Insights on Data Platform development: My Personal Series

Over the past six years I have been working at Adevinta.com. This was the first opportunity I took when I arrived in Barcelona. It feels like yesterday when I first met my teammates, time has passed very fast. Building a more stable personal life with Adriana and Emilia takes time and effort. During these years, I joined a central team called Yotta, where I started as a data generalist working across all things big data. As the team grew, we started specializing, and this is where I started doing focused work with Spark GDPR processing pipelines and other tooling related to data governance, access control, ownership, and cost engineering.

So the problem is that I have been immersed in the work, moving from one challenge to the next. There are also moments when life gets more demanding, and you have to prioritize personal life and well-being. Since the pandemic, things have been shifting, in the world and in tech. These changes have structurally changed the way we live and the way we organize as companies and society. Some say the golden years of computer science and engineering jobs are over us, especially with the arrival of LLMs. I believe we’re at the beginning of a new era, one that needs principles and responsibility to guide it through the next decades.
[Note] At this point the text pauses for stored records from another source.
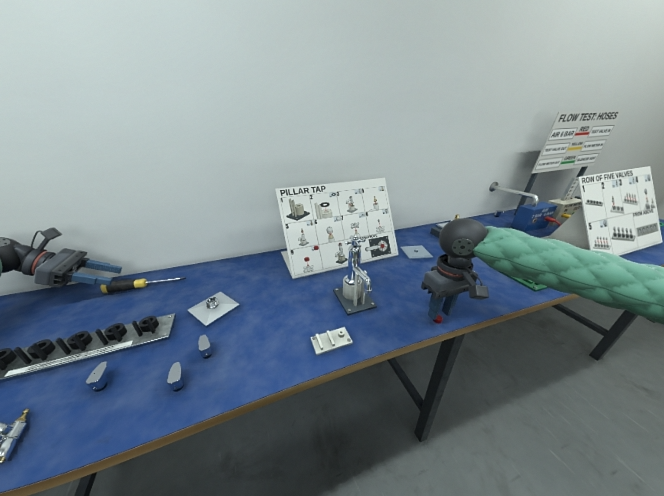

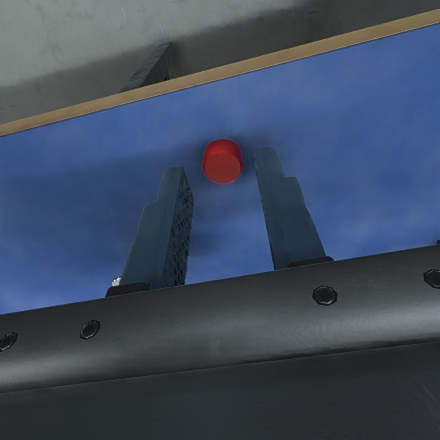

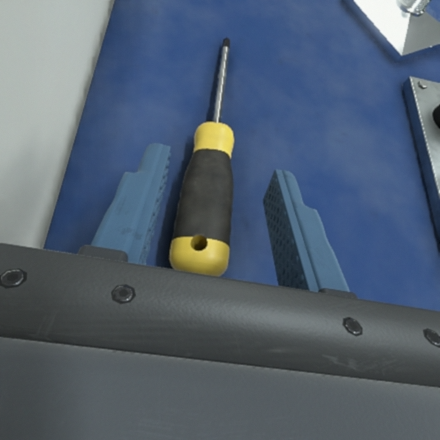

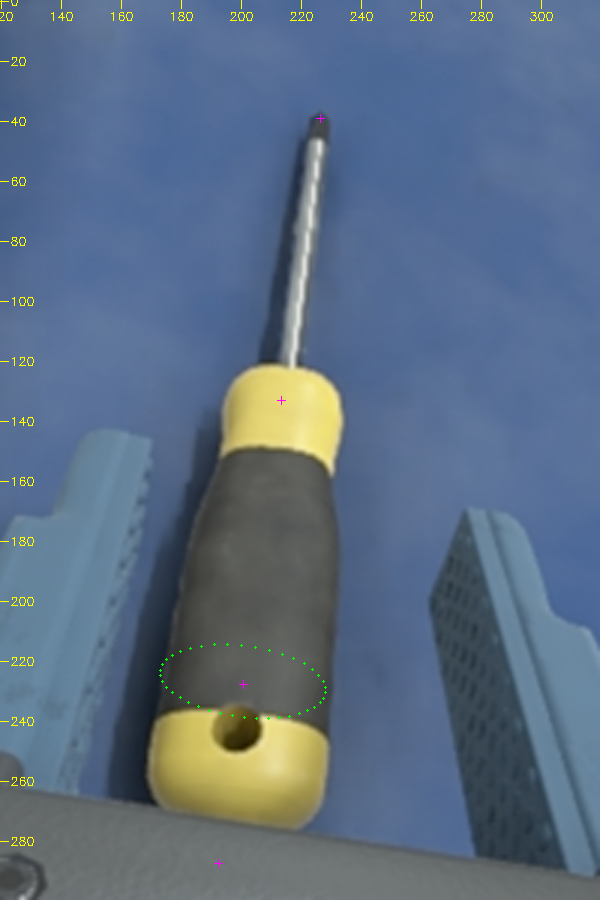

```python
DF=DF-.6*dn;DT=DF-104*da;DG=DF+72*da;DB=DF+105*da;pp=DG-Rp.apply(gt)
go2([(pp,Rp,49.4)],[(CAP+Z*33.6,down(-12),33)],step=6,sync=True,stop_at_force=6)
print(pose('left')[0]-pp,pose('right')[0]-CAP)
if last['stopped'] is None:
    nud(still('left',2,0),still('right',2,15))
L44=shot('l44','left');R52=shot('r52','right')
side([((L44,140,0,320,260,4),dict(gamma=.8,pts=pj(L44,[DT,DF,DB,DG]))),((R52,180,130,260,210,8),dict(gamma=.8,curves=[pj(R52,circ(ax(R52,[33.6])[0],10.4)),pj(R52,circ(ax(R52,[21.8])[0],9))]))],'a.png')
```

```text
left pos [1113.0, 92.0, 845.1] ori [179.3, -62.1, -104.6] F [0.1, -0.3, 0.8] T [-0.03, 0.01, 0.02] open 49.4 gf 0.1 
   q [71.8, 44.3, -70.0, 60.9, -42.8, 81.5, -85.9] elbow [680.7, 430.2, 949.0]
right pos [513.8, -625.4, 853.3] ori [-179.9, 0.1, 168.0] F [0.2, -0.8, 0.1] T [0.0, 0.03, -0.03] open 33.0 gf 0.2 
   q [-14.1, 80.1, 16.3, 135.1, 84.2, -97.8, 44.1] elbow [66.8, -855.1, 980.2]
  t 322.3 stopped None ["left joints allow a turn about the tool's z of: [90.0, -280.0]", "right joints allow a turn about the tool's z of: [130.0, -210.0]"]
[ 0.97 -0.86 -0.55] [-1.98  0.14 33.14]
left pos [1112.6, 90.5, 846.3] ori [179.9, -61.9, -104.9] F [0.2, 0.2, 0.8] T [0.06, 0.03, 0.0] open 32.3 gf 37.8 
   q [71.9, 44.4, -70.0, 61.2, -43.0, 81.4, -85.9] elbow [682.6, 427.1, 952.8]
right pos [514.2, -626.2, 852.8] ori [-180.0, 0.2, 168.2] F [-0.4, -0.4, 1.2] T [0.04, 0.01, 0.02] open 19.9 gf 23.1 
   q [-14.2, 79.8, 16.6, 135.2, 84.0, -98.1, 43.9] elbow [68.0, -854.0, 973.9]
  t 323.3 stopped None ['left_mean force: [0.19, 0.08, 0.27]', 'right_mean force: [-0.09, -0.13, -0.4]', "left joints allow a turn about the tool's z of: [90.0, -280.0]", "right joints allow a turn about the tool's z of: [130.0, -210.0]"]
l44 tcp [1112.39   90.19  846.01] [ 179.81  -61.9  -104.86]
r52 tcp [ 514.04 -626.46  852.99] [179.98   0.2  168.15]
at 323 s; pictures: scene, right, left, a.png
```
So during the last year, I have been working with AI-assisted tools. At first the tools were rough and not very useful, but the results have been improving as we learn how to use them. I did something I find exciting: I used it to catch up with the work I had been doing in the last years. I analyzed the commits I had made over the last six years, and find a way to surface recurring themes from that sea of commits and reflect on them to keep growing.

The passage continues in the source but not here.